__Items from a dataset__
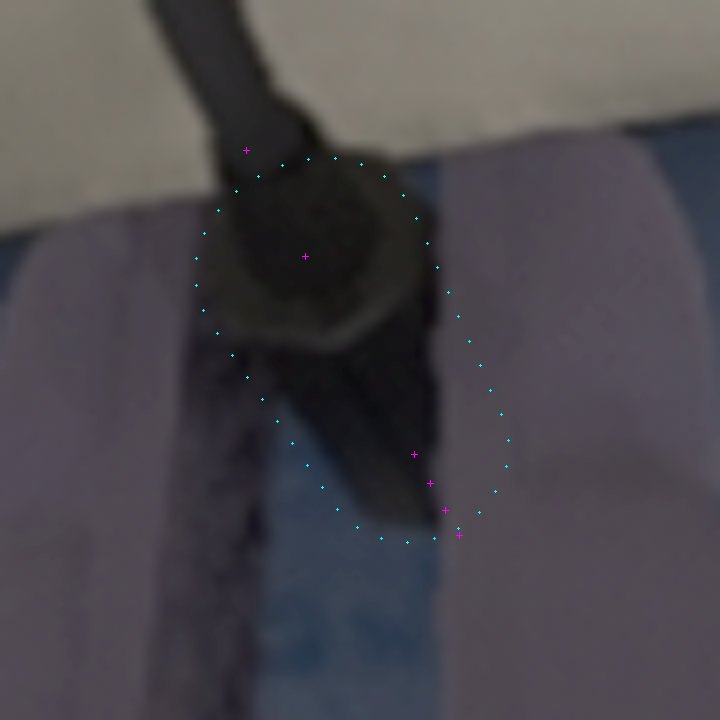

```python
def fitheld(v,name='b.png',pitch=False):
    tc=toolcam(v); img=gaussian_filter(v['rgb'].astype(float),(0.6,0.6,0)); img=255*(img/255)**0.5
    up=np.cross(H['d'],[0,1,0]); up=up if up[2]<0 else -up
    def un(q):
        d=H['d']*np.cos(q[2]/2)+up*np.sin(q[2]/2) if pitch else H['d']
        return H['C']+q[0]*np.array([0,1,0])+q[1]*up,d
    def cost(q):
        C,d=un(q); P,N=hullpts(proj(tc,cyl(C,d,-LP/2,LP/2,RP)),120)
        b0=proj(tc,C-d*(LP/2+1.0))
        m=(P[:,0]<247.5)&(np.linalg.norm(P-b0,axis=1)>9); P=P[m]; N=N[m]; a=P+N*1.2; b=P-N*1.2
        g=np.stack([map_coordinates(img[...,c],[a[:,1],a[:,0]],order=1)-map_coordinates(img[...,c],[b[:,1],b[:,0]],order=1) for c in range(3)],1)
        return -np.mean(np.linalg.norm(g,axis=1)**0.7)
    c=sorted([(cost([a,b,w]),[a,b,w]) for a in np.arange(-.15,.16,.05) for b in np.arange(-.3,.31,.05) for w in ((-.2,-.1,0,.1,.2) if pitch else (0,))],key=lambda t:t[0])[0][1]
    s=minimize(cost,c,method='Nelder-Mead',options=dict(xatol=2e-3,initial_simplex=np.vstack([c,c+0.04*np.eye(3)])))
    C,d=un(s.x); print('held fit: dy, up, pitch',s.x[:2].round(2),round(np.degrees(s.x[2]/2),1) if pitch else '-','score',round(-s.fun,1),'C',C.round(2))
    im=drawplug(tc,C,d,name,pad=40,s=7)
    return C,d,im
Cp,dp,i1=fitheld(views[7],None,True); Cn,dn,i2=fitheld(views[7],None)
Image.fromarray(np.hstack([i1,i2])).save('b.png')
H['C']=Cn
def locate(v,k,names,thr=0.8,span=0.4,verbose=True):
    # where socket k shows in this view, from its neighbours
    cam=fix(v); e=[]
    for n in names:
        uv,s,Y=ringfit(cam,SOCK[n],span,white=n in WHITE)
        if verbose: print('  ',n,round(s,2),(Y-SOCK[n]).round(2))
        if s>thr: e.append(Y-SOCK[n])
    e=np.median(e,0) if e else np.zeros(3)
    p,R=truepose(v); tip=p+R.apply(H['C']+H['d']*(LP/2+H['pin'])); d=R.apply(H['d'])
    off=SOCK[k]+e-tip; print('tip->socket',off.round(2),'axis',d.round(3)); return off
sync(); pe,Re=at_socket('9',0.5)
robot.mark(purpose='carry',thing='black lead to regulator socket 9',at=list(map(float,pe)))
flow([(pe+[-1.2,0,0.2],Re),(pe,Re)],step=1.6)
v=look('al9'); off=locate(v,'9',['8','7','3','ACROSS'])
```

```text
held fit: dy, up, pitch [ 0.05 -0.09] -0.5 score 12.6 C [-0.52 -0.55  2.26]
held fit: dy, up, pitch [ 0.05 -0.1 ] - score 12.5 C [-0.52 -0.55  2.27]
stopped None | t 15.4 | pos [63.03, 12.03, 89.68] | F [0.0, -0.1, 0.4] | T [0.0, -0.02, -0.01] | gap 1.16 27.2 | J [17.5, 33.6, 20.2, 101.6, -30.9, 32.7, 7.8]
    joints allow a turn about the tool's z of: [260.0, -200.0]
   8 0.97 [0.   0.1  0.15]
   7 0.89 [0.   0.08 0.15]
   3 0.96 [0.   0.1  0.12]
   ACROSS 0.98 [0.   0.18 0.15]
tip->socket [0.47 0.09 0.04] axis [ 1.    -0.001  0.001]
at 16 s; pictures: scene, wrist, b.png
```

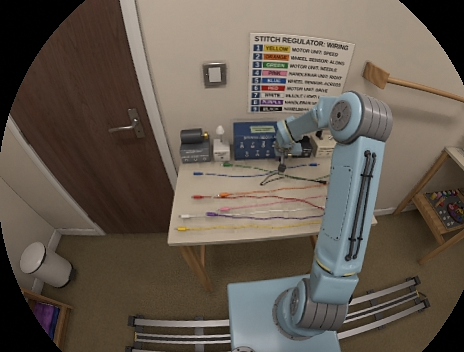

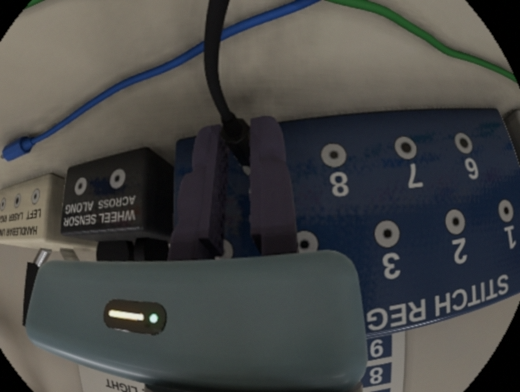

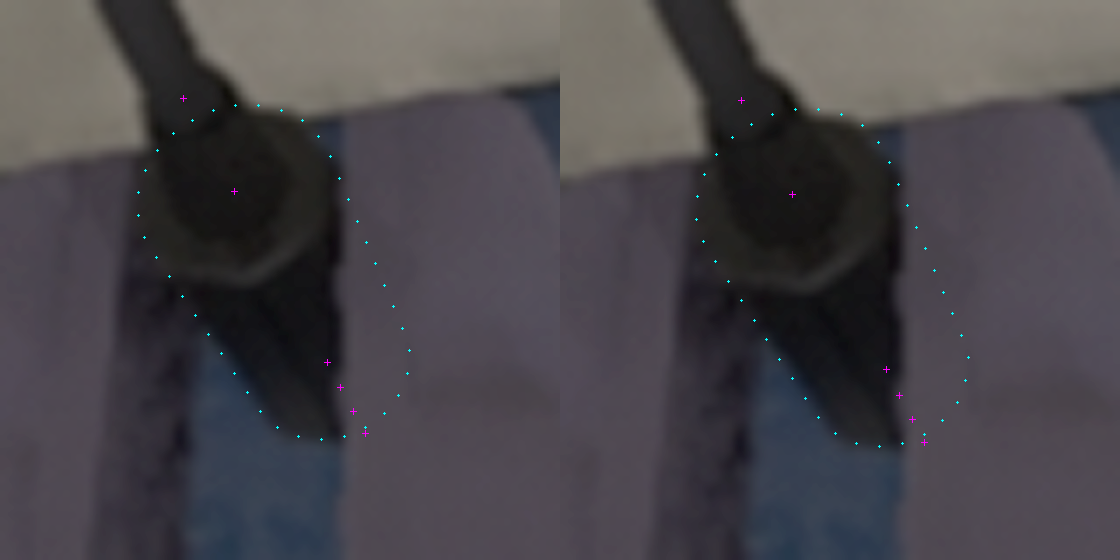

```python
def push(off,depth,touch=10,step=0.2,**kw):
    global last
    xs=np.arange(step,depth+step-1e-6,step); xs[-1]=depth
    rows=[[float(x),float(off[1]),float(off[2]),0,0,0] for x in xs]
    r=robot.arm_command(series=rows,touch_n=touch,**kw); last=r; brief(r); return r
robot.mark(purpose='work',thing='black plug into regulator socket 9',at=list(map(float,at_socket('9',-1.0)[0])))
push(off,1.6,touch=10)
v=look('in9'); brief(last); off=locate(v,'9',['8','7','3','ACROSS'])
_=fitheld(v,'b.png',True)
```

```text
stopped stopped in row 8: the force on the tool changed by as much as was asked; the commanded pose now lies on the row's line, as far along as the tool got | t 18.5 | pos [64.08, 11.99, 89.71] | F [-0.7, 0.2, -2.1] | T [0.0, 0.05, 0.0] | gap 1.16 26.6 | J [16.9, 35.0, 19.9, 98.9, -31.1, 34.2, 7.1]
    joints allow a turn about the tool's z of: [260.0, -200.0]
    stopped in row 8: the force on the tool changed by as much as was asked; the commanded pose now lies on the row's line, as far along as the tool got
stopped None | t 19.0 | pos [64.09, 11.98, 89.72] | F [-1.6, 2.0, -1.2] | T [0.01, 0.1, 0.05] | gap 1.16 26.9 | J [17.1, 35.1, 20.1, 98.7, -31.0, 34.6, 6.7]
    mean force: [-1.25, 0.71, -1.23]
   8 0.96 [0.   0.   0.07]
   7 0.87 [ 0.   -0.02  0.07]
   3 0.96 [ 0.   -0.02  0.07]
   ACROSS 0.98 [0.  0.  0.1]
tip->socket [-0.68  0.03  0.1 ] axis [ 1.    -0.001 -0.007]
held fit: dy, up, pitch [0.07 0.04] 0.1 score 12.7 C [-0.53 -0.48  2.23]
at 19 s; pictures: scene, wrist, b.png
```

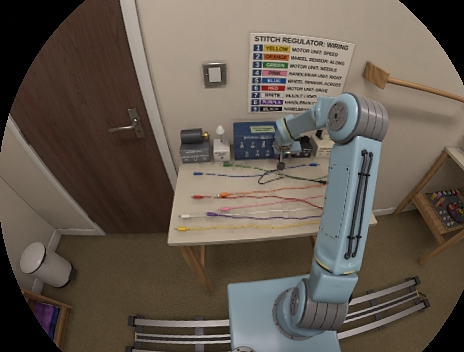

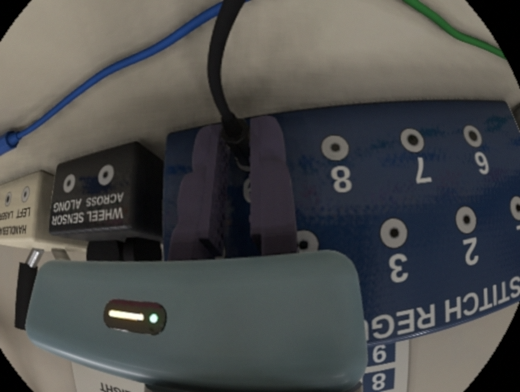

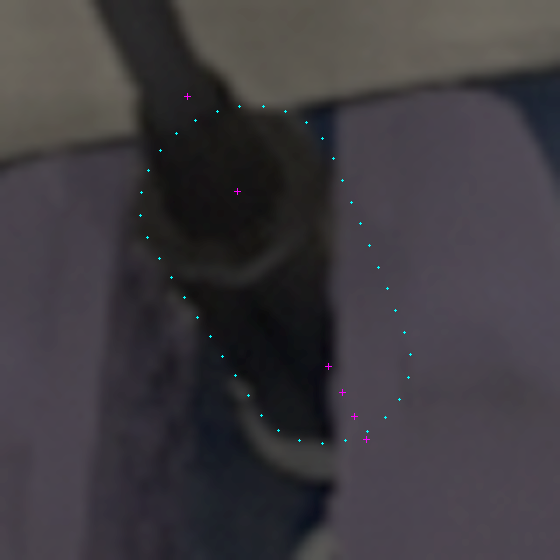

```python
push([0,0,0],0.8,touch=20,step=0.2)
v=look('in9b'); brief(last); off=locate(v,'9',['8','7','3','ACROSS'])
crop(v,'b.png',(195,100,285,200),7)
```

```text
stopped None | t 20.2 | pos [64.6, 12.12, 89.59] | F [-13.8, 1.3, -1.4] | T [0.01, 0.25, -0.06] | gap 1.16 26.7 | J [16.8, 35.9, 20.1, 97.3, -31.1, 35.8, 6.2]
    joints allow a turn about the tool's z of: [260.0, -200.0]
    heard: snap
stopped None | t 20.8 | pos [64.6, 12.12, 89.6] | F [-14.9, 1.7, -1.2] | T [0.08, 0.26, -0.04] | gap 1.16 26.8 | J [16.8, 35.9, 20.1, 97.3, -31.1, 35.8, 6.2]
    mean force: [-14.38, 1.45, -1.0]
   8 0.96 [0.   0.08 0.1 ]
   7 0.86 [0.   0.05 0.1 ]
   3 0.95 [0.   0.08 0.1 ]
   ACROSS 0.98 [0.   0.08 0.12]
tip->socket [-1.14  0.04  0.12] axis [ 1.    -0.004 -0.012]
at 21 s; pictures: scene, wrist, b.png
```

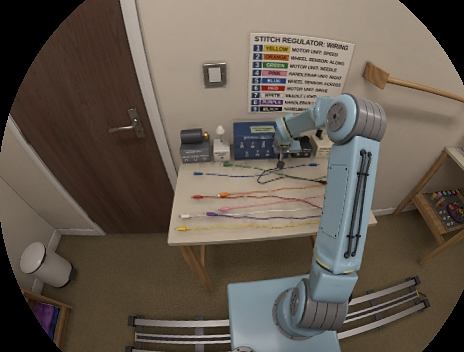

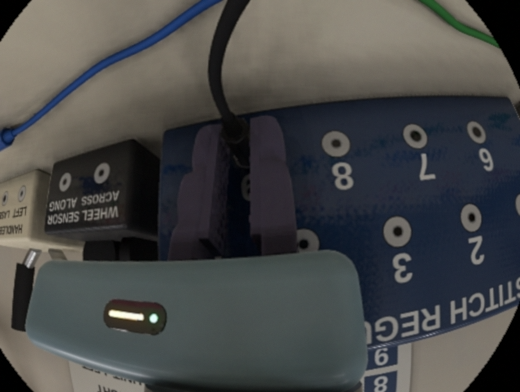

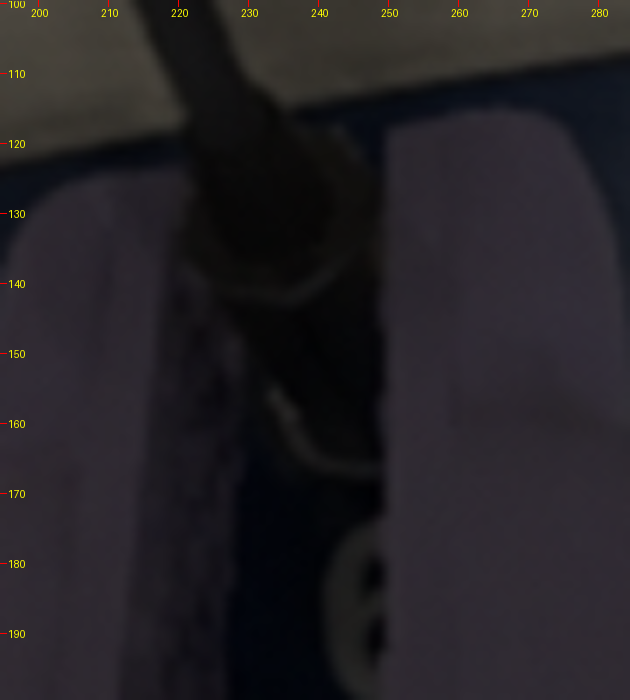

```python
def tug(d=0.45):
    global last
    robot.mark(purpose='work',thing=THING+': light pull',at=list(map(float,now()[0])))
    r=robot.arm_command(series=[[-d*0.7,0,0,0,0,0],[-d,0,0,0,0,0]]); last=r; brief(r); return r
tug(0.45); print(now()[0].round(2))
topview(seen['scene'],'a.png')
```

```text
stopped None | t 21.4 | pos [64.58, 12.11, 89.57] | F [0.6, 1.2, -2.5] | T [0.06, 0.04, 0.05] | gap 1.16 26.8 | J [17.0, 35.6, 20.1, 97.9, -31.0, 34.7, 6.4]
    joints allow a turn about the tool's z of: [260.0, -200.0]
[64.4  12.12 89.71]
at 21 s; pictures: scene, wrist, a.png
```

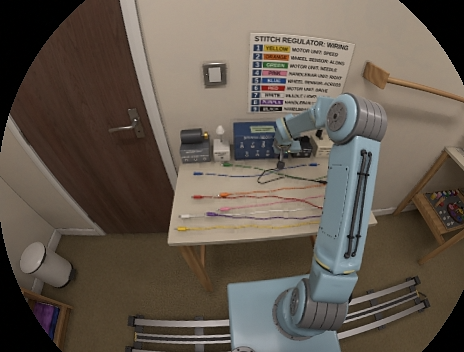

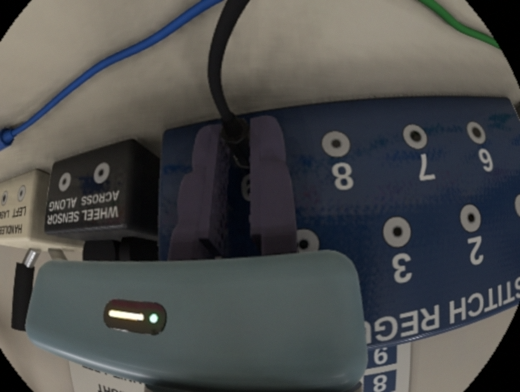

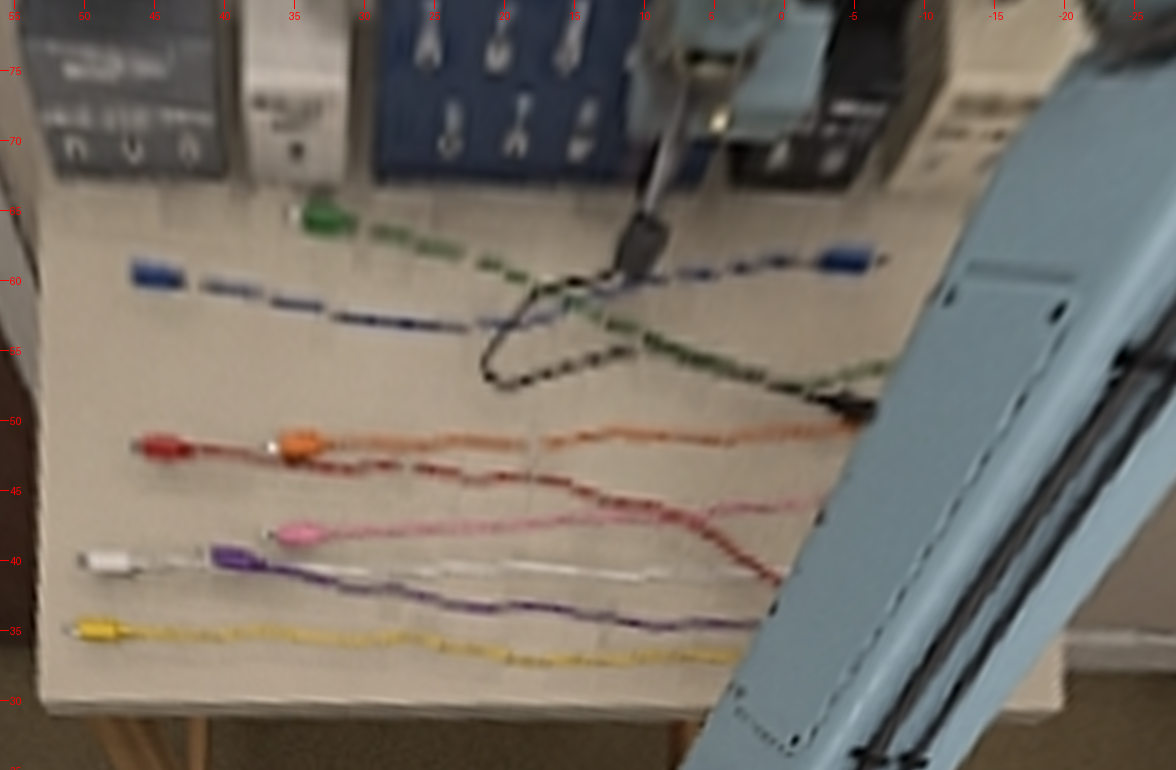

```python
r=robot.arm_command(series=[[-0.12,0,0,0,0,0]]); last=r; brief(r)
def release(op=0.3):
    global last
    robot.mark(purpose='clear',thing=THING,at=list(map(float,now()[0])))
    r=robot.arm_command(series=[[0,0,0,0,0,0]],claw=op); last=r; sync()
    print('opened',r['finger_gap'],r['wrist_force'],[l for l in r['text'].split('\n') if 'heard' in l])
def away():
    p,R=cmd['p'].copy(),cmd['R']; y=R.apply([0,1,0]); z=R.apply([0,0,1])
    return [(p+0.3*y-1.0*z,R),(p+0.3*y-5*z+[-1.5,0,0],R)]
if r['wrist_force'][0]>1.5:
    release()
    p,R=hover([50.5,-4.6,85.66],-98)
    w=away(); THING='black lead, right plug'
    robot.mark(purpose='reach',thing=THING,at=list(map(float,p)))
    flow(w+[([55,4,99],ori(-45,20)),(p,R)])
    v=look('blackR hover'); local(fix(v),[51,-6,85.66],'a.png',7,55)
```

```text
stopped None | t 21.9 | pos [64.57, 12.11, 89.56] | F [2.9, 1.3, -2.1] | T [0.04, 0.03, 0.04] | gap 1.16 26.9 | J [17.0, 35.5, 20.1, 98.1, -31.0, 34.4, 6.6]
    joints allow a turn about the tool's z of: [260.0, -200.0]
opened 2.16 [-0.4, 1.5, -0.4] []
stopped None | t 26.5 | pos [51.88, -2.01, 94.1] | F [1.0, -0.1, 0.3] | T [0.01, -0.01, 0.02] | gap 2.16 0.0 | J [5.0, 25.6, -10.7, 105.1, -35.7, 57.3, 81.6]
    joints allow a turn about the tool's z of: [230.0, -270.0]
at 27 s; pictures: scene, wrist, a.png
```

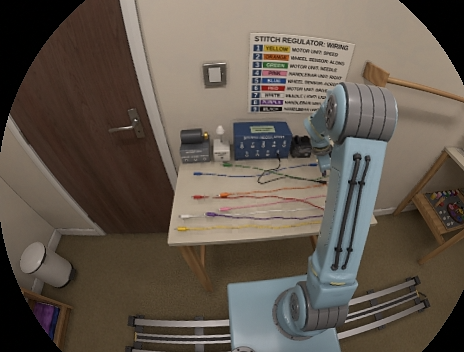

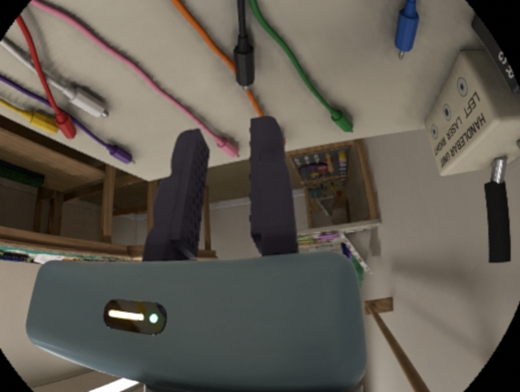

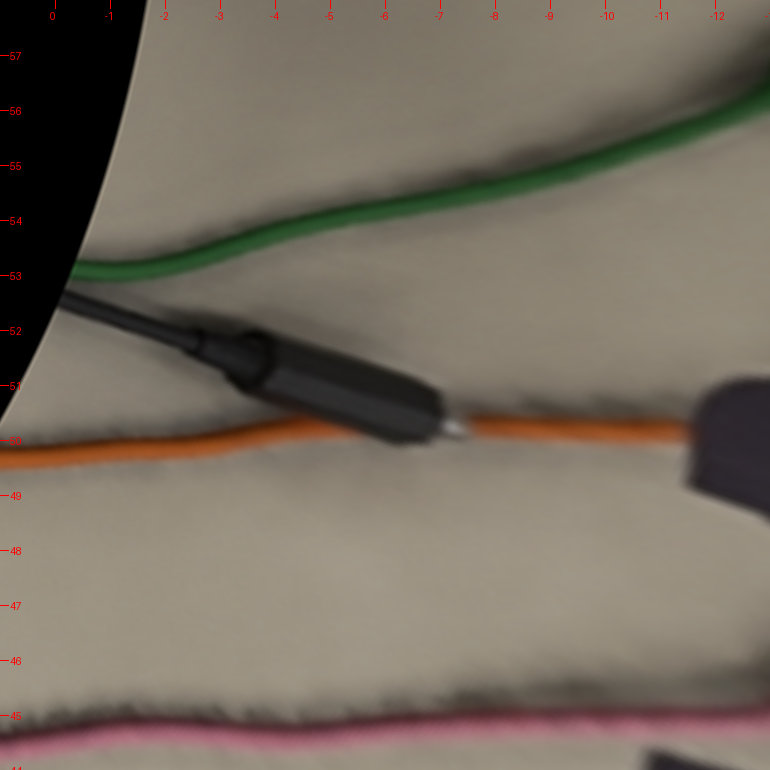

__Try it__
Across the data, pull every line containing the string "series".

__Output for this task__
    r=robot.arm_command(series=rows,touch_n=touch,**kw); last=r; brief(r); return r
    r=robot.arm_command(series=[[-d*0.7,0,0,0,0,0],[-d,0,0,0,0,0]]); last=r; brief(r); return r
r=robot.arm_command(series=[[-0.12,0,0,0,0,0]]); last=r; brief(r)
    r=robot.arm_command(series=[[0,0,0,0,0,0]],claw=op); last=r; sync()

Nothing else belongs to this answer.